On 6 December, 1273, he laid aside his pen and would write no more. That day he experienced an unusually long ecstasy during Mass; what was revealed to him we can only surmise from his reply to Father Reginald, who urged him to continue his writings: “I can do no more. Such secrets have been revealed to me that all I have written now appears to be of little value.”
-Saint Thomas Aquinas

The Imitation of Christ makes a statement that Christ can impart more wisdom in 10 minutes than a scholar can gain in 10 years of study at a fine university. This is similar, I think, to the enlightenment of St. Thomas Aquinas.
 
Reading books may lead to a headache of endless knowledge, but it takes Contemplative Prayer to gain true wisdom!

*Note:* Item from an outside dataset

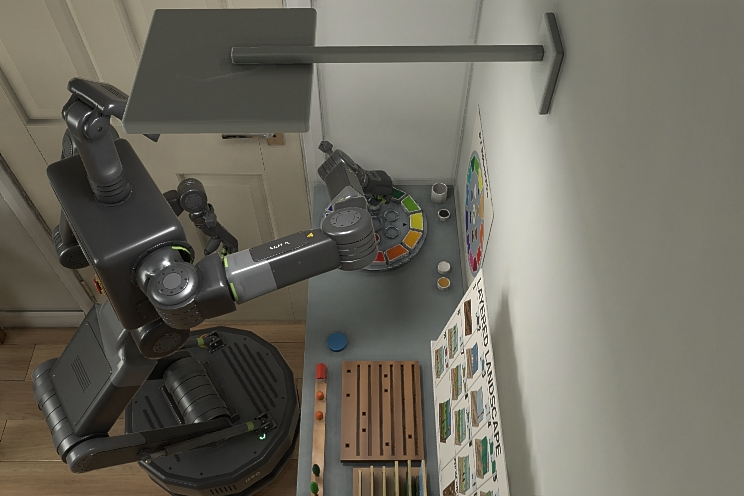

On 6 December, 1273, he laid aside his pen and would write no more. That day he experienced an unusually long ecstasy during Mass; what was revealed to him we can only surmise from his reply to Father Reginald, who urged him to continue his writings: “I can do no more. Such secrets have been revealed to me that all I have written now appears to be of little value.”
-Saint Thomas Aquinas

The Imitation of Christ makes a statement that Christ can impart more wisdom in 10 minutes than a scholar can gain in 10 years of study at a fine university. This is similar, I think, to the enlightenment of St. Thomas Aquinas.
Yes, “head knowledge” is not the same as direct, intuitive knowledge. Or the certain knowledge that God may grant. But Aquinas’s works were still considered valuable by the Church, obviously, And I believe they amounted to a labor that God was deeply involved in. Aquinas was simply given a revelation. It may’ve only lasted a 10th of a second, but it completely overwhelmed and surpassed in perfection any knowledge he may’ve garnered during his study and philosophizing.
 
Experiential knowledge requires the head but also the entire self; methinks that is the necessary step to wisdom.

ICXC NIKA
 
Yes, “head knowledge” is not the same as direct, intuitive knowledge. Or the certain knowledge that God may grant. But Aquinas’s works were still considered valuable by the Church, obviously, And I believe they amounted to a labor that God was deeply involved in. Aquinas was simply given a revelation. It may’ve only lasted a 10th of a second, but it completely overwhelmed and surpassed in perfection any knowledge he may’ve garnered during his study and philosophizing.
Yes I agree with that.👍

paduard
 
Reading books may lead to a headache of endless knowledge, but it takes Contemplative Prayer to gain true wisdom!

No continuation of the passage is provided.